NTC thermistor function and its application in LED lamps
Anna
Introduction
Compared with the traditional light source, LED light source is a solid cold light source with long life, high luminous efficacy, no radiation, low power consumption, good shock and vibration resistance, high reliability and other characteristics. In the global promotion of green lighting today, LED as a new green lighting light source is sought after by the world. However, in the rapid development of LED at the same time, how to further improve the life of LED and reliability is indeed an urgent matter.
The relationship between temperature and LED operation
Temperature has an important effect on the work of LED.
1. Luminous Efficiency: Elevated temperature will lead to a decrease in the luminous efficiency of LEDs. the luminous efficiency of LEDs refers to the light output power produced per unit of electrical power, usually measured in lumens per watt (lm/W). When the temperature of the LED increases, the compound efficiency of electrons and holes will be reduced, resulting in a decrease in luminous efficiency.

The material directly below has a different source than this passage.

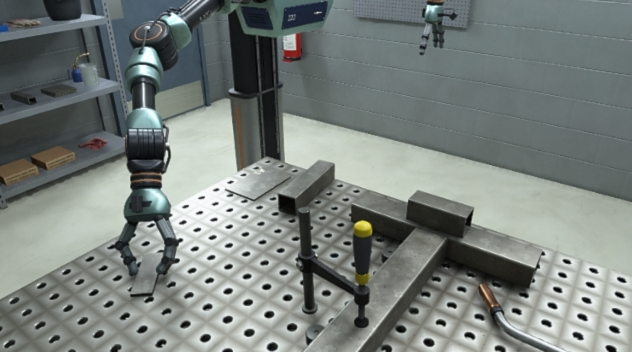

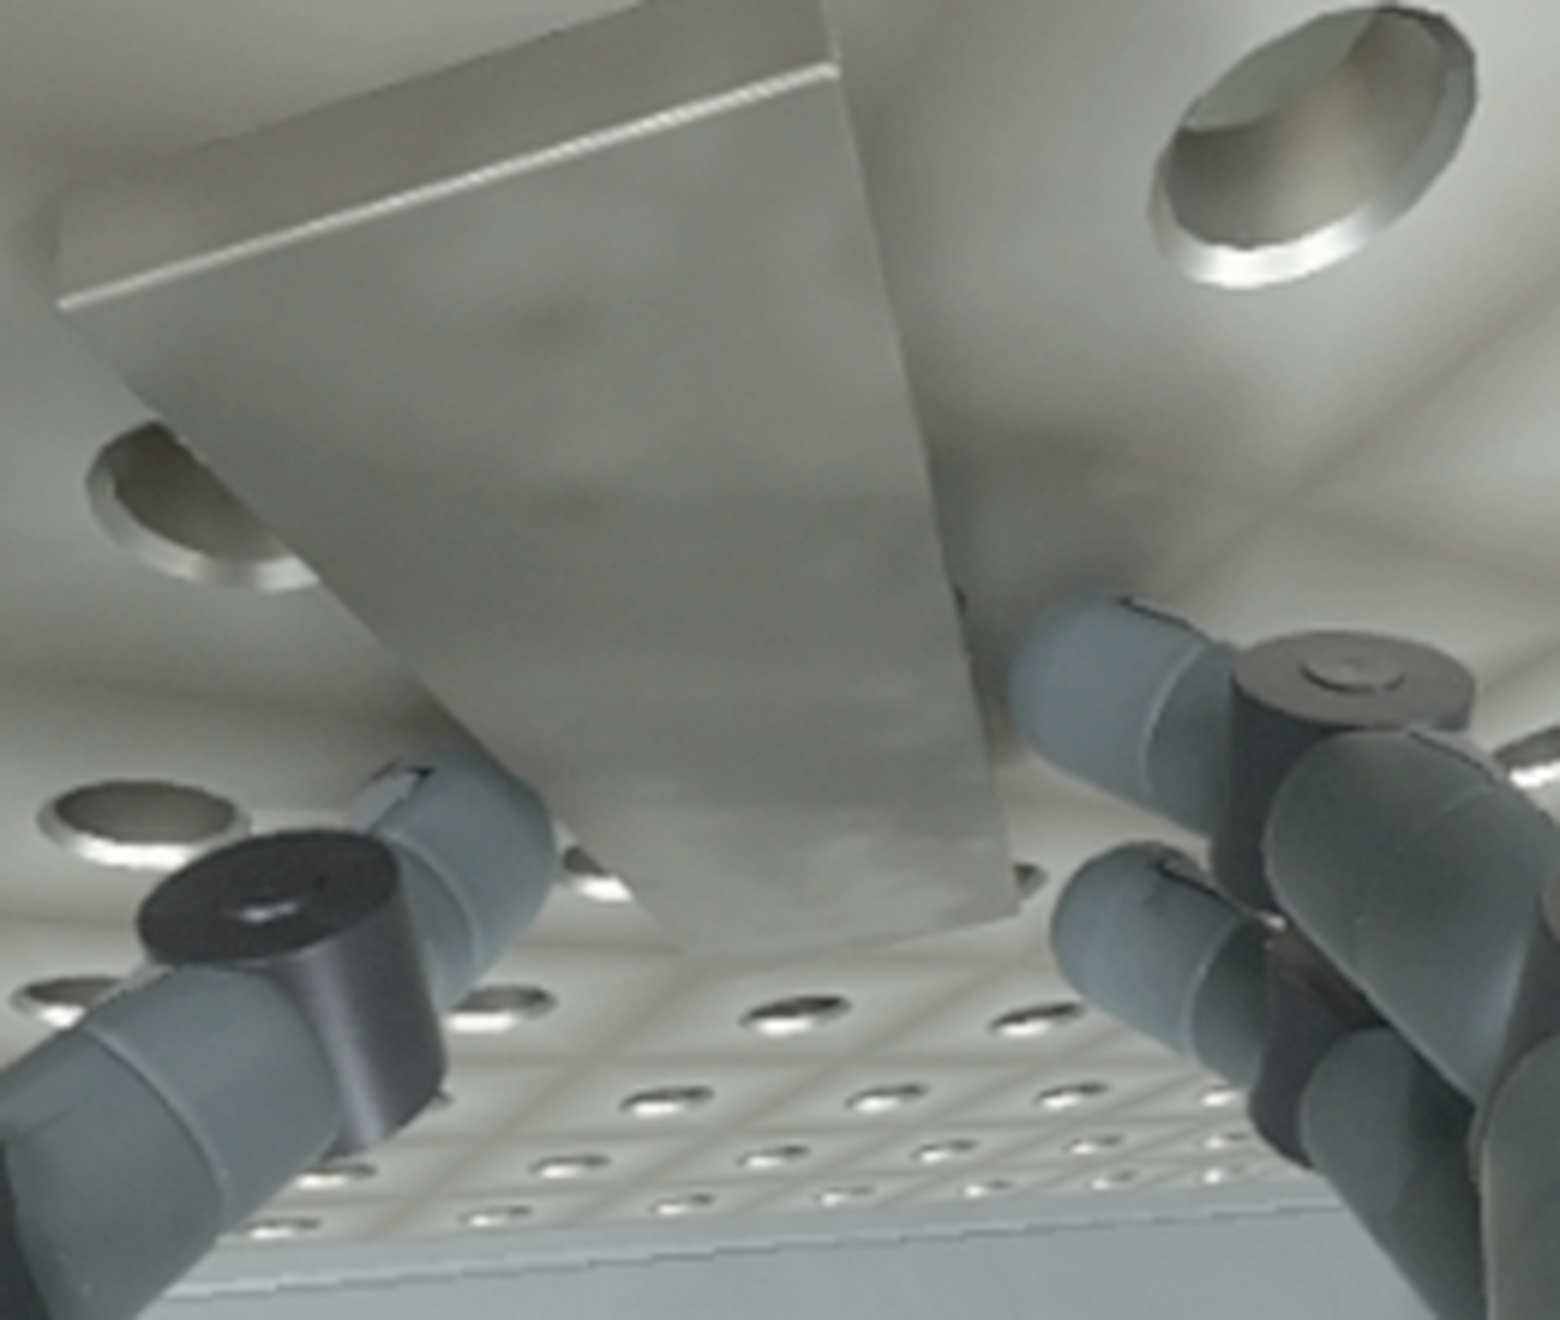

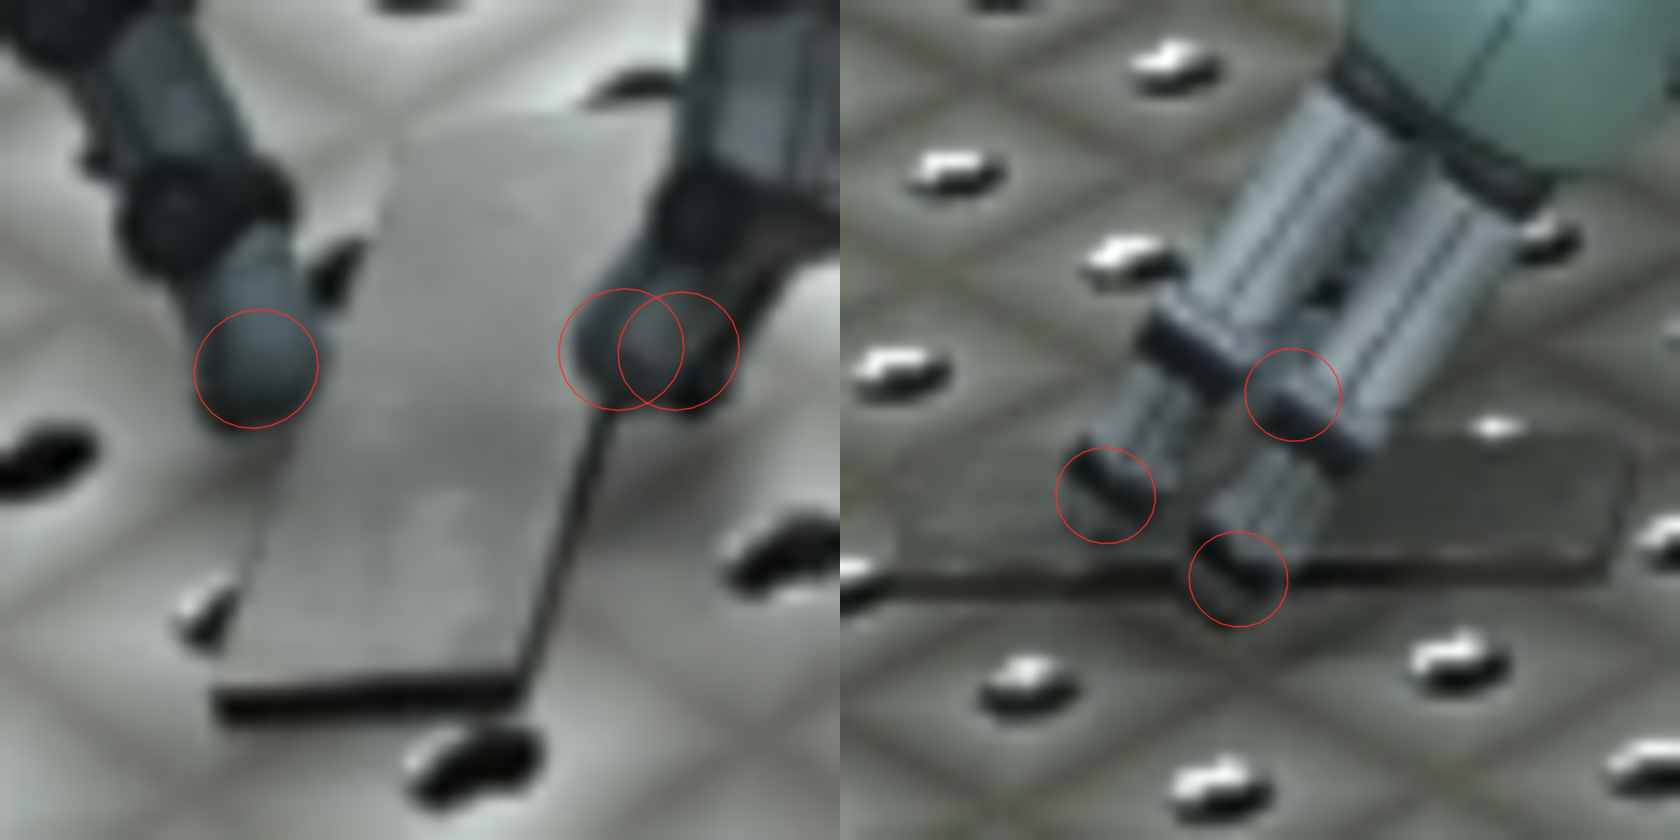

2. Lifetime: Temperature is one of the main factors affecting the lifetime of LEDs. High temperatures cause aging and degradation of the materials inside the LED, accelerating the decay process of the device. This may lead to a reduction in light output, color shift, and even device failure. Therefore, controlling the operating temperature of the LED is the key to ensure its life and stable performance.
In order to ensure the normal operation of LED and prolong its life, the following measures are usually taken:
1. Heat dissipation design: Through heat sinks, fans or other heat dissipation devices, the heat of the LED is effectively conducted and emitted to keep the working temperature of the LED within a reasonable range.
2. Current control: control the working current of LED to avoid overheating caused by too high current. Appropriate current control can improve the luminous efficiency and life of LED.
3. Ambient temperature control: When installing LEDs, the effect of ambient temperature on LEDs needs to be considered. Avoid exposing LEDs to high temperatures, or take appropriate heat dissipation measures to reduce the ambient temperature.
In short, temperature is an important parameter that needs to be paid attention to and controlled in the work of LEDs, which has a significant impact on the luminous efficacy, spectrum and lifetime of LEDs.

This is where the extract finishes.